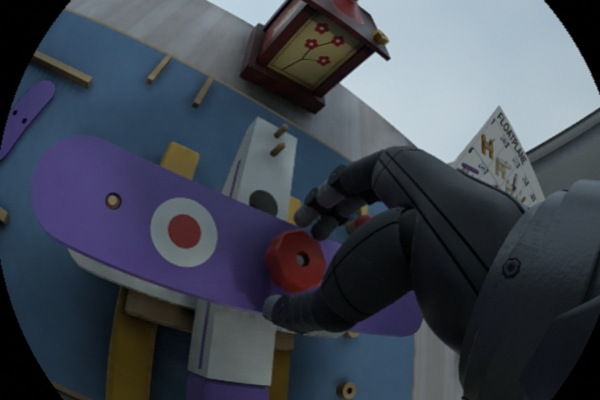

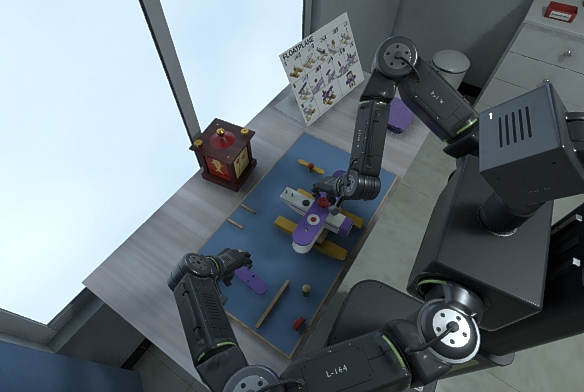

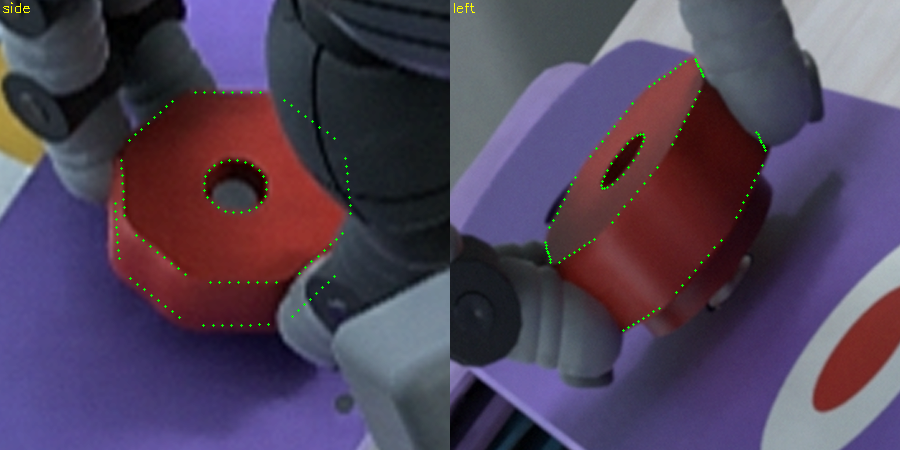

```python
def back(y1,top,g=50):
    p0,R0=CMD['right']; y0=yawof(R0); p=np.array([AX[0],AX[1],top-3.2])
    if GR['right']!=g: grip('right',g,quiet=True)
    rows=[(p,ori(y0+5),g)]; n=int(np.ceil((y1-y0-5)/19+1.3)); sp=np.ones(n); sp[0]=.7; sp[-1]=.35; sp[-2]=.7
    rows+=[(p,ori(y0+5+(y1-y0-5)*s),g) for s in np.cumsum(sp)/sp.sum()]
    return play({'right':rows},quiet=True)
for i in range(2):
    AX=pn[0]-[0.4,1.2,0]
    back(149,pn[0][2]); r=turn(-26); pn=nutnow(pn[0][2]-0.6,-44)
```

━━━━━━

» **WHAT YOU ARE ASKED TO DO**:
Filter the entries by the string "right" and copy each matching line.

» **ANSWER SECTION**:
    p0,R0=CMD['right']; y0=yawof(R0); p=np.array([AX[0],AX[1],top-3.2])
    if GR['right']!=g: grip('right',g,quiet=True)
    return play({'right':rows},quiet=True)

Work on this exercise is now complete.